I'm trying to create two overloads of the function that takes a handler as the argument:
template <typename Handler>
void foo (Handler h);
The first overload should be called if handler takes boost::asio::yield_context as its parameter,
template <class Handler>
void foo (Handler h,
enable_if_t<is_same<result_of_t<Handler (yield_context)>, void>::value>* = 0);
and second one should be called if handler takes boost::function as its parameter.
using func_type = boost::function<void(int,int)>;
template <typename Handler>
void foo (Handler h,
enable_if_t<is_same<result_of_t<Handler (func_type)>, void>::value>* = 0);
Unfortunately that does not work:
main.cpp:22:3: error: call to 'foo' is ambiguous
foo ([] (func_type f) {});
^~~
main.cpp:11:6: note: candidate function [with Handler = (lambda at main.cpp:22:8)]
void foo (Handler h,
^
main.cpp:16:6: note: candidate function [with Handler = (lambda at main.cpp:22:8)]
void foo (Handler h,
^
1 error generated.
Interesting, but the code works fine with std::function:
using func_type = boost::function<void (int,int)>;
As far as I understand that's because boost::function has excessive overloads for all possible calling operators, and this confuses result_of checks.

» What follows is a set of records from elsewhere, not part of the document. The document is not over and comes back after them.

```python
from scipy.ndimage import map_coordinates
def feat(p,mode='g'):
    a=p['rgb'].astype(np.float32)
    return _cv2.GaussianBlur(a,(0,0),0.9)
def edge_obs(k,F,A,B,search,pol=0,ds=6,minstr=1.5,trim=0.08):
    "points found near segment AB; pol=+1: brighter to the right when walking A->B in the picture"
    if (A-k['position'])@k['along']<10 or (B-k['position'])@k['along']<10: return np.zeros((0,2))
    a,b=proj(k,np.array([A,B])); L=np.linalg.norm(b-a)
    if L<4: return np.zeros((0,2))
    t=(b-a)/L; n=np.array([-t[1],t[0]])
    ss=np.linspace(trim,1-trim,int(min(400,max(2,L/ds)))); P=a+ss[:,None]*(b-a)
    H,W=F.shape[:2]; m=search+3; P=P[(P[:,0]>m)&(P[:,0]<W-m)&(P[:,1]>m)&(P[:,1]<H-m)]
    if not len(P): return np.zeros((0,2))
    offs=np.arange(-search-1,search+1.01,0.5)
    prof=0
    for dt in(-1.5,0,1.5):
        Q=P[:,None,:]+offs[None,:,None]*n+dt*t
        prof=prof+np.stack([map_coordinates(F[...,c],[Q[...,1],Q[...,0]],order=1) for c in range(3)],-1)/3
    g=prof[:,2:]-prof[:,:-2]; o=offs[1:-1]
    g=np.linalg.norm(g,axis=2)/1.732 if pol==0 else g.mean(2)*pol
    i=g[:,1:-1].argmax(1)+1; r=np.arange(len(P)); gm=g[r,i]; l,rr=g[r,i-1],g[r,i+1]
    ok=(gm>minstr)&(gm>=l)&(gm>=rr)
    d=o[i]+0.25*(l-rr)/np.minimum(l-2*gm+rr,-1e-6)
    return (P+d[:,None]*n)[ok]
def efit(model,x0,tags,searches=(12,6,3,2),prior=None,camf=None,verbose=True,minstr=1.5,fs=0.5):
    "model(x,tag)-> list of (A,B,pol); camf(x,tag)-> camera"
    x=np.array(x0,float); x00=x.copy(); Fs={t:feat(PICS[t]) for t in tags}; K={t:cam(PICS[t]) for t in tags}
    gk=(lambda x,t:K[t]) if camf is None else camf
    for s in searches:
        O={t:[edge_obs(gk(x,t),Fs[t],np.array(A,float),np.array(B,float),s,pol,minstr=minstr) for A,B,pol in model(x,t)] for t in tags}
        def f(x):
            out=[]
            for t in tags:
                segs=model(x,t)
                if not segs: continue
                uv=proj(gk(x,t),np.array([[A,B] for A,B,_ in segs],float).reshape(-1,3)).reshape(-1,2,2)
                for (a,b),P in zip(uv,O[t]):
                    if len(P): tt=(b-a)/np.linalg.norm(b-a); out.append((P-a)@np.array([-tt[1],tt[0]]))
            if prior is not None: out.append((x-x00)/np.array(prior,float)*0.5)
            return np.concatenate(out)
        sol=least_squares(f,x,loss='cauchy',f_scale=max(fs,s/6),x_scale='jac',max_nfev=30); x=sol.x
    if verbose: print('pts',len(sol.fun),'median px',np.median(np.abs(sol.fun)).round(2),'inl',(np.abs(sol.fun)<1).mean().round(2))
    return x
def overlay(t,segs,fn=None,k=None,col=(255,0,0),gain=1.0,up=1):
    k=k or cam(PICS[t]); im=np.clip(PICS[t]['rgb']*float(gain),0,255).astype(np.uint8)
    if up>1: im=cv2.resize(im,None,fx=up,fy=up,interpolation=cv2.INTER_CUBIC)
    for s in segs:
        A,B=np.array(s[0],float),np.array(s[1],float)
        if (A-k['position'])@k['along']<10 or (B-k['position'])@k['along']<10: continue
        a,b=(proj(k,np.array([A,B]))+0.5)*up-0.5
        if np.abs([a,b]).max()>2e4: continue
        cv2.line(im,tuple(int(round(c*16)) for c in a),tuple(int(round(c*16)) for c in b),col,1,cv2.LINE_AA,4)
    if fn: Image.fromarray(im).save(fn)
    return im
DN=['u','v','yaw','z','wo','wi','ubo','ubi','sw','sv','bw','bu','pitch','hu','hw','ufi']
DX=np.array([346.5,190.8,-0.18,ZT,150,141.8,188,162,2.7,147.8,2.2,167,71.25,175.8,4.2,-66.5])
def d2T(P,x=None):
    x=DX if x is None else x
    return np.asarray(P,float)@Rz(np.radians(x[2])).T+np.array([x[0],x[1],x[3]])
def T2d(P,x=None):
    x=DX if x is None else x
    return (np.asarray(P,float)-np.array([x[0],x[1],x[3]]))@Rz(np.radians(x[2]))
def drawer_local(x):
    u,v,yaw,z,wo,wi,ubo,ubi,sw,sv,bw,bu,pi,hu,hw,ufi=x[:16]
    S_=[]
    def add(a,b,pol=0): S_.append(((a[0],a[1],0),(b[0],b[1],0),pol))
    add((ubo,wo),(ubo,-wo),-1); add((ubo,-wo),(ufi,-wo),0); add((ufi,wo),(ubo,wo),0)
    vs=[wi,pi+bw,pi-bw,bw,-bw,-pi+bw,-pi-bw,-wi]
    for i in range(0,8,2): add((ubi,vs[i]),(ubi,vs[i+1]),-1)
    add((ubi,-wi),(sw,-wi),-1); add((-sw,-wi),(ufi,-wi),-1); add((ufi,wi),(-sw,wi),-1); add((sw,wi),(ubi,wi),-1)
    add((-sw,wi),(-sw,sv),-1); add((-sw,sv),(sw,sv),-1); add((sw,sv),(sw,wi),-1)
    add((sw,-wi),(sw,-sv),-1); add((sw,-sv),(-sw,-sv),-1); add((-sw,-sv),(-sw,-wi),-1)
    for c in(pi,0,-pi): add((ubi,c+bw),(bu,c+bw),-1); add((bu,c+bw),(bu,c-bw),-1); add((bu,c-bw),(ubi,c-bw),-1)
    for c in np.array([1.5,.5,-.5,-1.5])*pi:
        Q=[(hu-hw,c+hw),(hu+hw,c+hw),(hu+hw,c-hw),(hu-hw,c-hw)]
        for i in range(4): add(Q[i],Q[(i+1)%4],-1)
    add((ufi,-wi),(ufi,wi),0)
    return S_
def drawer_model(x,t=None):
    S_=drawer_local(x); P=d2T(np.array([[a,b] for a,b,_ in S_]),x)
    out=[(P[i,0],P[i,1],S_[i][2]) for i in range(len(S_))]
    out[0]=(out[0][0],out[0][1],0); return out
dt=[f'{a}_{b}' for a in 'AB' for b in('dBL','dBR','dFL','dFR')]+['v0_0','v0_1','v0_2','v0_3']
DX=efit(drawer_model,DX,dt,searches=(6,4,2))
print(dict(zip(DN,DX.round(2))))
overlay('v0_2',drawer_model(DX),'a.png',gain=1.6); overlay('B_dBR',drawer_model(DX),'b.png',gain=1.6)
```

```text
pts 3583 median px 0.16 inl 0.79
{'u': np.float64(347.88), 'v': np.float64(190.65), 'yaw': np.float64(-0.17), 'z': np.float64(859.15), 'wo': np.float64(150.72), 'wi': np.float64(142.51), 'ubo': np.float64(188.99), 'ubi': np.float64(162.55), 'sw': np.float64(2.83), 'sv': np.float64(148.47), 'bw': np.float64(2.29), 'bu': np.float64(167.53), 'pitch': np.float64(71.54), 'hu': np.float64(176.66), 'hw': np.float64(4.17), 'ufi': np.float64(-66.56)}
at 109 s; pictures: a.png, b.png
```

Anyway, is it possible to create the "foo" overloads that could "distinguish" between handlers taking yield_context and handlers taking boost::function as its parameters?
Coliru code: http://coliru.stacked-crooked.com/a/18344cd1b8364466
The standard library seems to have adopted a "moniker" argument approach:
unique_lock<mutex> lk(std::defer_lock, mx);
or
std::pair<Foo, Foo> p1(t, t);
std::pair<Foo, Foo> p2(std::piecewise_construct, t, t);
or
std::async(std::launch::deferred, foo, argument1);
std::async(std::launch::async, foo, argument1);
etc.
The pattern is that
struct defer_lock_t final { }; // for exposition
constexpr defer_lock_t defer_lock;
These "monikers" have "unique" detectable types that are guaranteed not confusable/convertible etc. with your actual argument types.